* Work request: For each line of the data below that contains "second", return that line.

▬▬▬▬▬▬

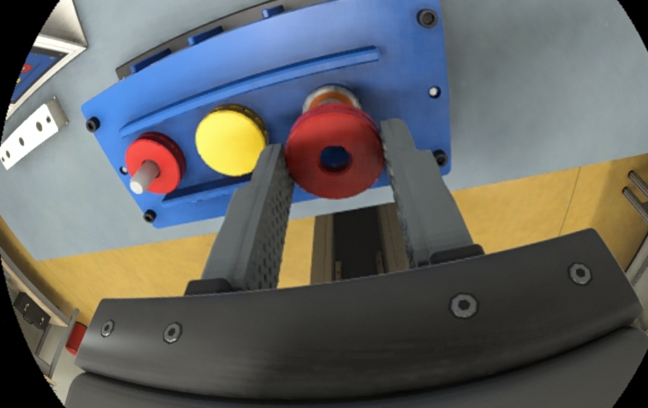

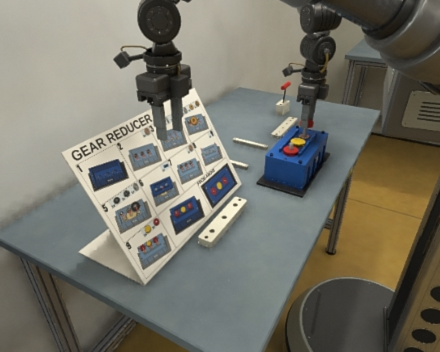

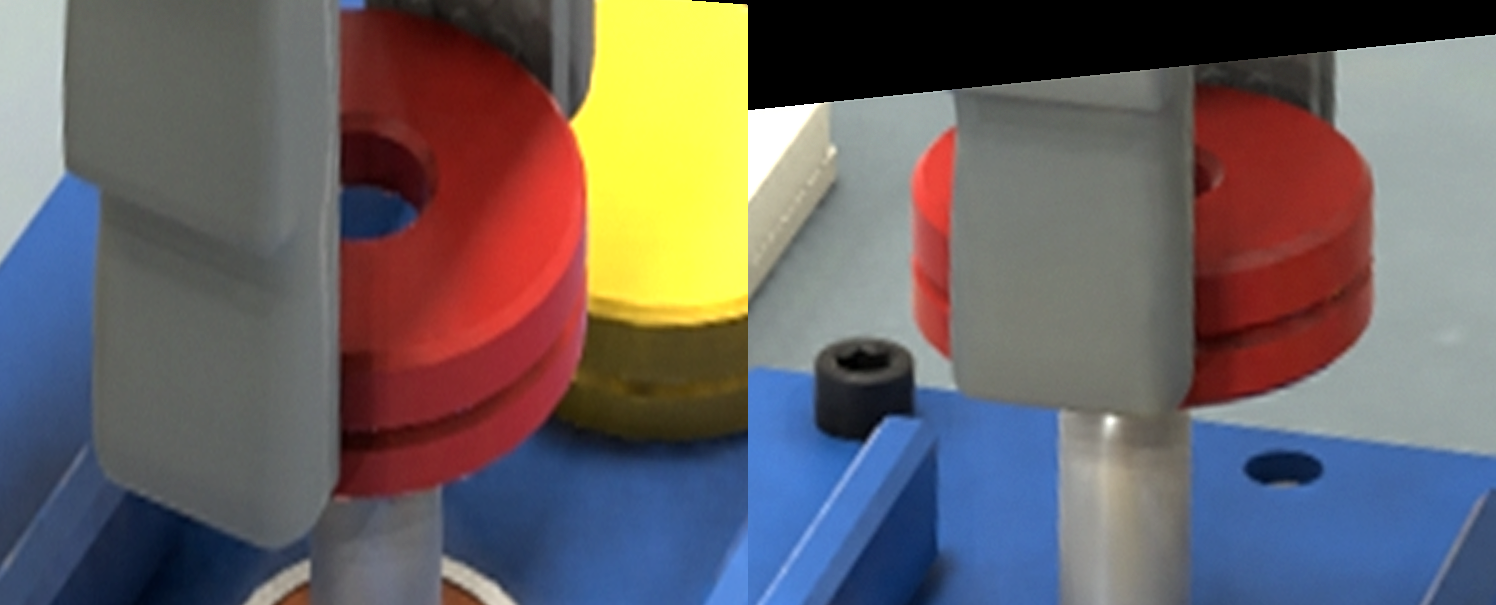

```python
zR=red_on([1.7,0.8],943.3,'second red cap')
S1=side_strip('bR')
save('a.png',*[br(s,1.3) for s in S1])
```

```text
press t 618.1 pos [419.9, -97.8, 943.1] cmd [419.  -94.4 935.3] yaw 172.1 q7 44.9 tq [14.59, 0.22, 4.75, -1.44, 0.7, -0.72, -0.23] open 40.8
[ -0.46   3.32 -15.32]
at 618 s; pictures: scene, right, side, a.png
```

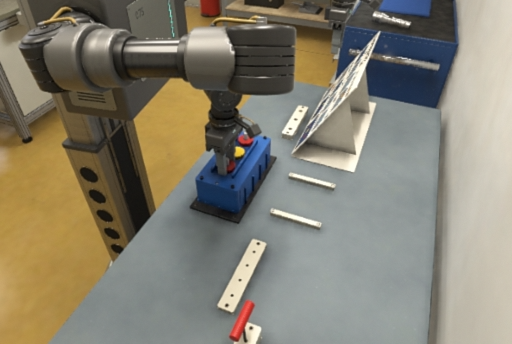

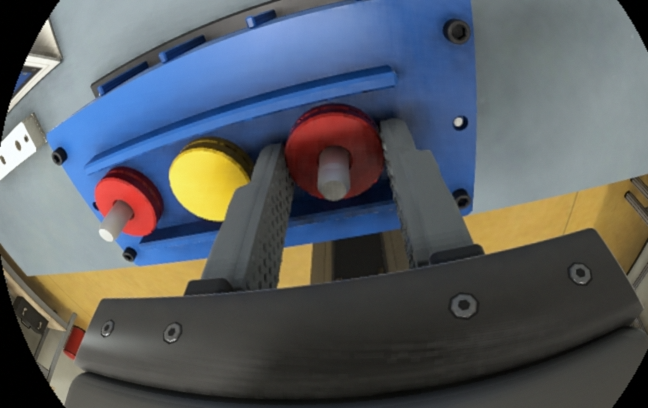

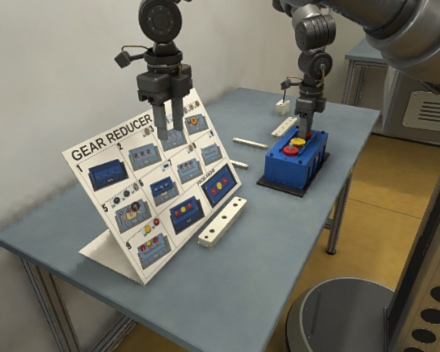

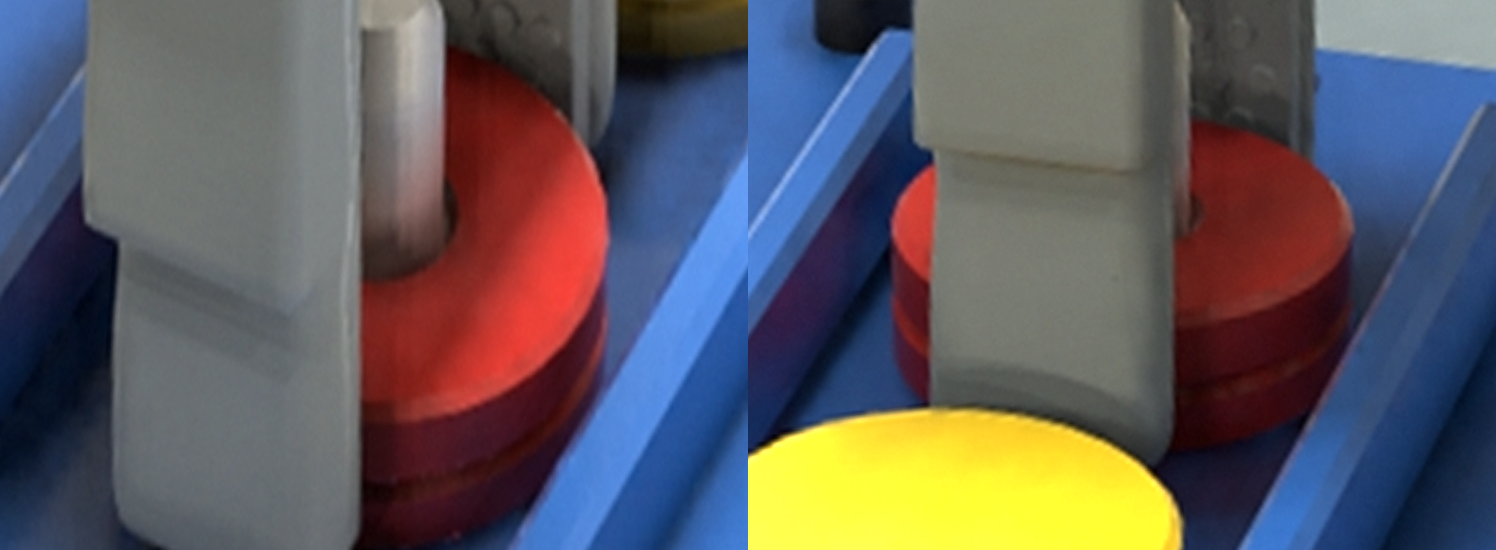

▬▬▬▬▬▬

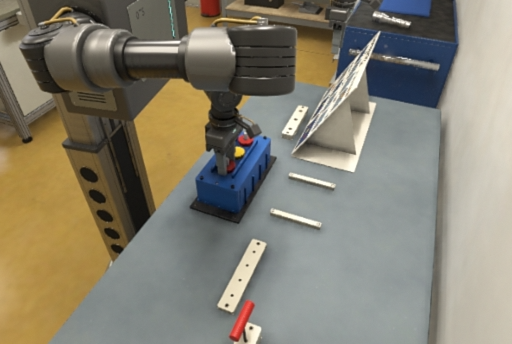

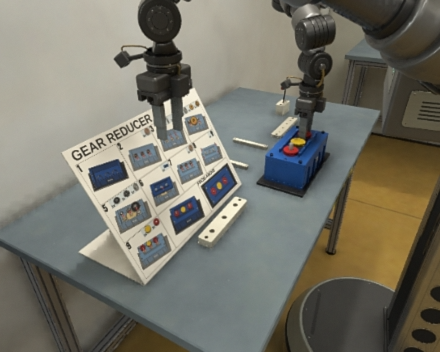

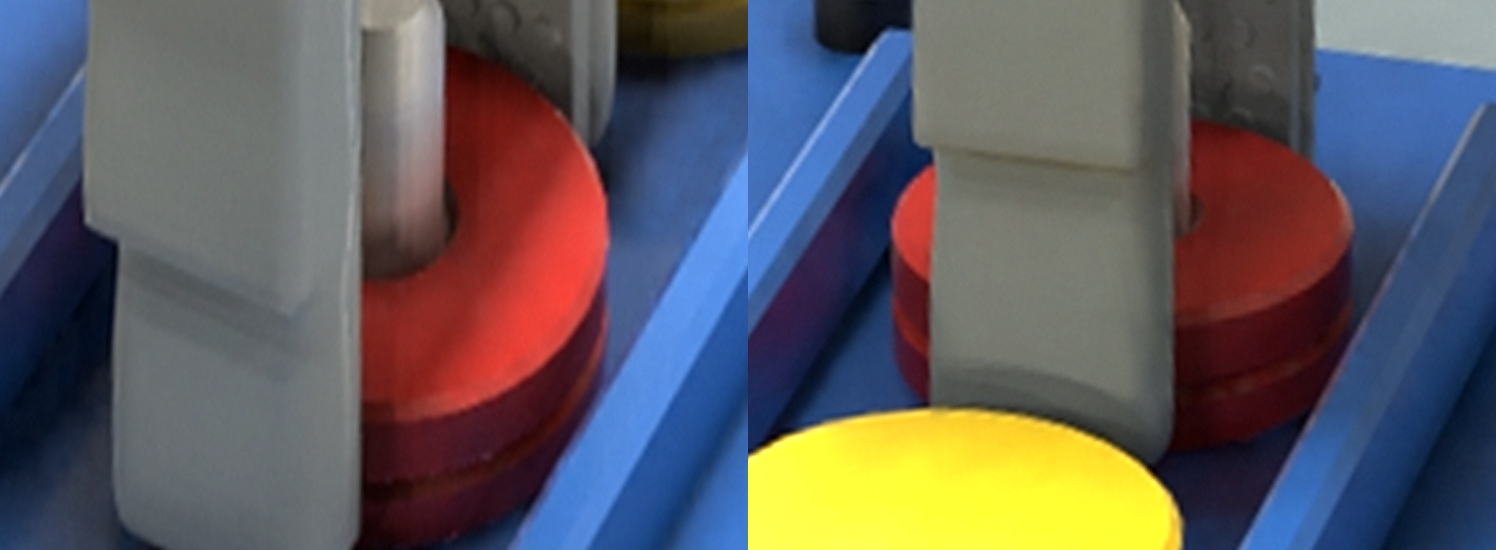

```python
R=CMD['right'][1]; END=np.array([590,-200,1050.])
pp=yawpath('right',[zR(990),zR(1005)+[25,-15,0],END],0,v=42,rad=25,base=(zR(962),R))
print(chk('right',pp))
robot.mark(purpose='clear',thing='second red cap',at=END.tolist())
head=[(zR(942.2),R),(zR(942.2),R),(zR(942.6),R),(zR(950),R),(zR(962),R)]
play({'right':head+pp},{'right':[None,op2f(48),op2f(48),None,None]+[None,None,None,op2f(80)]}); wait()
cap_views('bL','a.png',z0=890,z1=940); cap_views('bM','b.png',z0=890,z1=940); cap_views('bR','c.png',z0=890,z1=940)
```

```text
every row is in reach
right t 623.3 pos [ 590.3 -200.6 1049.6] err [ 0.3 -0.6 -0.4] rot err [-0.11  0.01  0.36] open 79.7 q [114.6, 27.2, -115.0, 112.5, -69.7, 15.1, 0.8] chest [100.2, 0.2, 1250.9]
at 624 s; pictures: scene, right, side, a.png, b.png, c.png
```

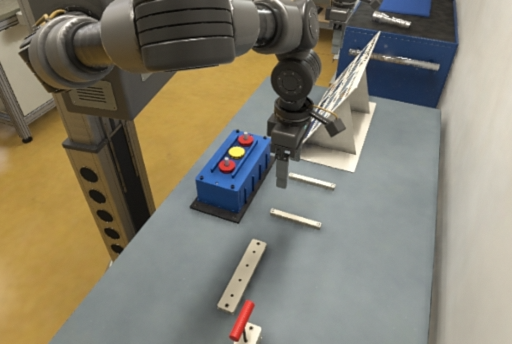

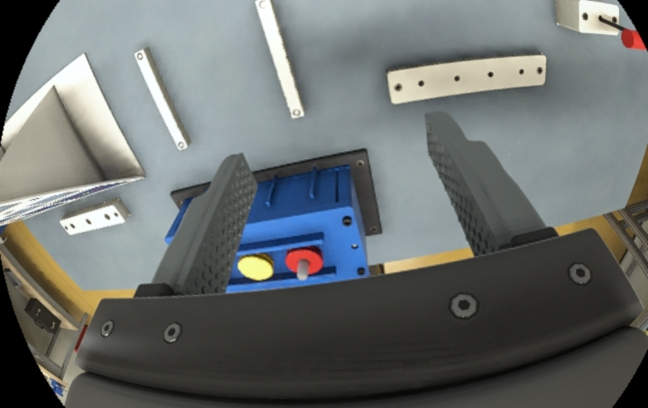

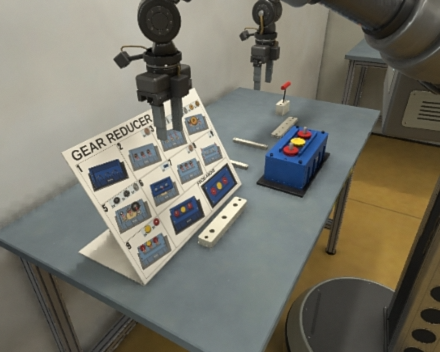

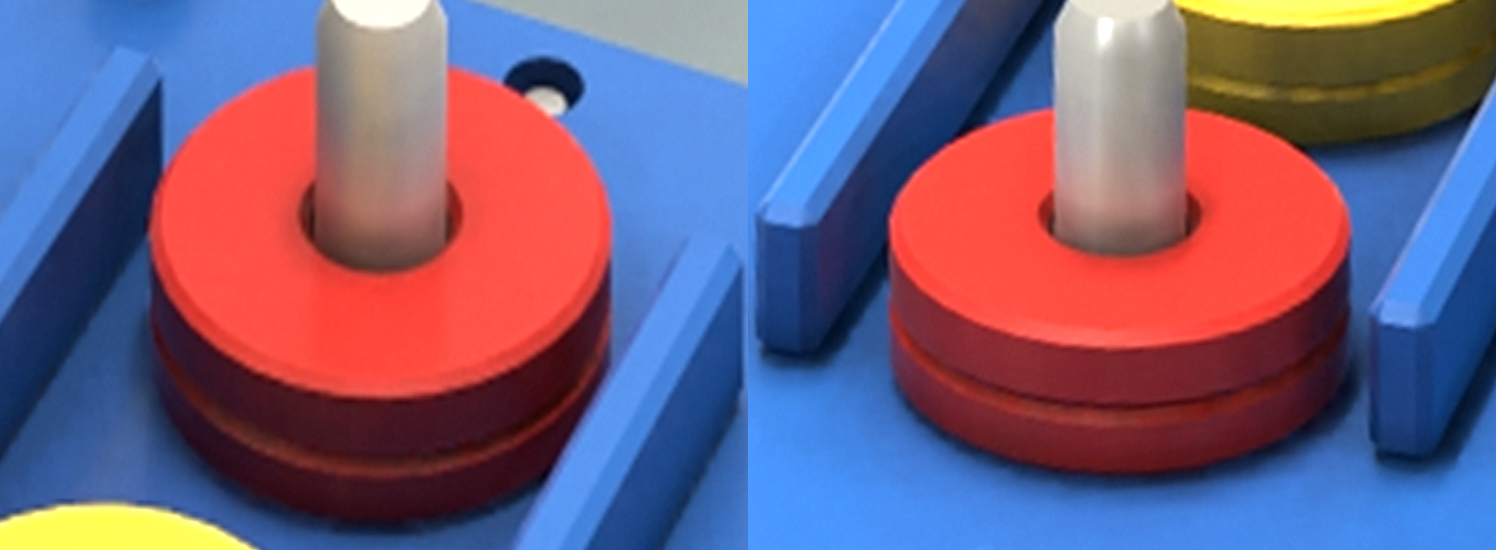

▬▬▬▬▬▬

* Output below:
zR=red_on([1.7,0.8],943.3,'second red cap')
robot.mark(purpose='clear',thing='second red cap',at=END.tolist())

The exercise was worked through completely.